Lorong tempat Rei berdiri saat ini langsung mengarah ke taman istana. Membuat Rei dapat langsung menikmati pemandangan taman di pagi hari dan wangi khas rumput.

Tidak puas hanya melihat saja, Rei melangkahkan kakinya menuju taman. Rasa dingin dan basah dari rerumputan langsung terasa walau ia menggunakan sepasang sepatu boots.

Dengan hati-hati, Rei melangkahkan kakinya bergantian di taman yang cukup luas itu sembari bersenandung kecil menikmati sejuknya udara pagi, hingga sebuah suara mengganggu aktivitas-nya.

"Apa yang kau lakukan pagi-pagi begini? Rei?"

Rei menoleh kearah asal suara yang berada tepat dibelakangnya. Sosok itu menatapnya dengan tatapan tidak habis pikir bercampur bingung. Rei tersenyum―ralat, menyeringai begitu ia melihat sosok yang sangat tidak asing itu.

"Menikmati udara pagi dan menjernihkan pikiran, tidak apa-apa kan? Yang mulia~" ucap Rei dengan nada jahil sembari tersenyum lebar hingga menunjukkan deretan gigi-nya.
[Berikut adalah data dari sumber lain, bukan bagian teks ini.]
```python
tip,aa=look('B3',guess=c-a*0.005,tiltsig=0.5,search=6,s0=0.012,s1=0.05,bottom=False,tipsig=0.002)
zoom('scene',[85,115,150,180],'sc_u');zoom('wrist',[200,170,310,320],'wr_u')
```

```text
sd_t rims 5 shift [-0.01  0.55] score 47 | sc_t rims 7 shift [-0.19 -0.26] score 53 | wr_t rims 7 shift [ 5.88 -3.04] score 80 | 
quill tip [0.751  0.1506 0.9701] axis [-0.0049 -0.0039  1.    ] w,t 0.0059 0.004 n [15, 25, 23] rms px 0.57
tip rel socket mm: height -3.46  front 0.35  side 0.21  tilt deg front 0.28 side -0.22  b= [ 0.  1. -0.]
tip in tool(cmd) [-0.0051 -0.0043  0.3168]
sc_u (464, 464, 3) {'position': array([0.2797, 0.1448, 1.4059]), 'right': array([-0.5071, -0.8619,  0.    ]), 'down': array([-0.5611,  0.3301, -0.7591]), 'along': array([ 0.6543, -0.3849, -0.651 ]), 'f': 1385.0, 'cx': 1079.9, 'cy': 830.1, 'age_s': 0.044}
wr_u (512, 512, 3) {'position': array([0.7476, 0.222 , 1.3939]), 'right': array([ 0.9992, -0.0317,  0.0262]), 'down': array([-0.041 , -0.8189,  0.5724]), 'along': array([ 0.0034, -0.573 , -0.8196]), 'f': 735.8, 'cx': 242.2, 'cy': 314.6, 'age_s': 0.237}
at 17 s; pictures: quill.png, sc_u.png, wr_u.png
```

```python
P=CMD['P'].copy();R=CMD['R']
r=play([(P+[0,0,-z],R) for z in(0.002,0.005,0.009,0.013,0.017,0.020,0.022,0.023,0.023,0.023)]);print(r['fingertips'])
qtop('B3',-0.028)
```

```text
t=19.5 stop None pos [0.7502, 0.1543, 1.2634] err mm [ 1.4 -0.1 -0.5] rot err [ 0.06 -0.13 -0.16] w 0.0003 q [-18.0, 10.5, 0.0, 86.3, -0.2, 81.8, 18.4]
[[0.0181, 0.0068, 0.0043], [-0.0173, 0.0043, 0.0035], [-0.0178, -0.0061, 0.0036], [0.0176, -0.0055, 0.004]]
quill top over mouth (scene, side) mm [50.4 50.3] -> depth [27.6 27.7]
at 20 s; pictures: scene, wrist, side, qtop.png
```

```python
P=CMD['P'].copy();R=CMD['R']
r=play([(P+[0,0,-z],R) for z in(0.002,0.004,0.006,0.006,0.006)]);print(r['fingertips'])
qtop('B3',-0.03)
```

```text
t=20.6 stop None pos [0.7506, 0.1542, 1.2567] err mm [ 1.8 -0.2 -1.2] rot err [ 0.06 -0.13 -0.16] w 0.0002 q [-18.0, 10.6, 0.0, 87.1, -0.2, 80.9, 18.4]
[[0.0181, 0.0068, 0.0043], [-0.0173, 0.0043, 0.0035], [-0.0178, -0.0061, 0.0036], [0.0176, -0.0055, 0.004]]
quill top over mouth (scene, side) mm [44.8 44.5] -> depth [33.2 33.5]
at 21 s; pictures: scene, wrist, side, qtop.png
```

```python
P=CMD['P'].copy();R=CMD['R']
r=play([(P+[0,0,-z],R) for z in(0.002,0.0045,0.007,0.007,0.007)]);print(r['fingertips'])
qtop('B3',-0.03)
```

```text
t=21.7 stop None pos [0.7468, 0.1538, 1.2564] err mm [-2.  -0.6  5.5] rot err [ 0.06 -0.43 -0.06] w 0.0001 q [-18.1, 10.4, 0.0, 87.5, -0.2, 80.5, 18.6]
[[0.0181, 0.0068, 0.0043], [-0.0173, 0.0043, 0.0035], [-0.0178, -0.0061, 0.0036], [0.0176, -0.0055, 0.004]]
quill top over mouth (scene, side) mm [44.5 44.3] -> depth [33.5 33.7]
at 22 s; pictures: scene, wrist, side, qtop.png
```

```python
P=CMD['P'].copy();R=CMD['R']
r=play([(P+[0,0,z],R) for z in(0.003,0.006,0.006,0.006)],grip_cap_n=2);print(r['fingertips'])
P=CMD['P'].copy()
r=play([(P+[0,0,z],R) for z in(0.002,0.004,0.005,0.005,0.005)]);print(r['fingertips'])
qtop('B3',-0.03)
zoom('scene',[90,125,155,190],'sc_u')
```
Sosok tersebut―Arthur menghembuskan nafasnya lelah, sebelum akhirnya membalas senyuman Rei dengan seulas senyuman tipis. "Kau ini ya, sudah sembilan tahun tapi sifatmu masih sama saja."

Rei ingin sekali menyanggahnya, namun perkataan Arthur itu benar―terlalu benar malah. Rei akui, kepribadiannya itu tidak berbeda jauh―atau malah sama sekali tidak berubah dari sembilan tahun yang lalu. Berbeda dengan Arthur, anak kecil yang dulu sama jahilnya dengan Rei itu kini terlihat lebih tenang dan berwibawa. Ditambah Arthur juga sudah menjadi seorang raja dan memiliki seorang ratu yaitu Guinevere.

Membuat Rei sebagai seorang teman dan perempuan tentu agak canggung untuk mengajaknya mengobrol ataupun melakukan sebuah kegiatan.

dan jujur saja, hal itu membuatnya sedikit kesepian.

"Hehe, oh iya, kau sendiri mau apa kesini?" Rei bertanya balik, berusaha menepis pikirannya tadi.

"Aku? Ada pertemuan dengan para kesatria, dan aku tidak sengaja melihatmu disini. Jadi, ya. Disinilah aku," Arthur menjelaskan dengan wajah yang dihiasi senyuman. "Aku baru sadar, dimana Merlin?"

"Masih tidur. Tadi saat aku keluar kamar, dia bahkan tidur dengan posisi aneh. Bahkan dia Mendengkur dengan mulut terbuka lebar dan meneteskan air liur," ucap Rei sembari menggeleng-gelengkan kepalanya.

―padahal bagian Merlin tidur dengan posisi aneh dan segala hal nista itu hanya hasil karangannya saja.

Hening sejenak. Sedetik atau dua detik tidak ada yang salah. Sampai akhirnya sepuluh detik berlalu, Rei merasakan rasa canggung yang luar biasa.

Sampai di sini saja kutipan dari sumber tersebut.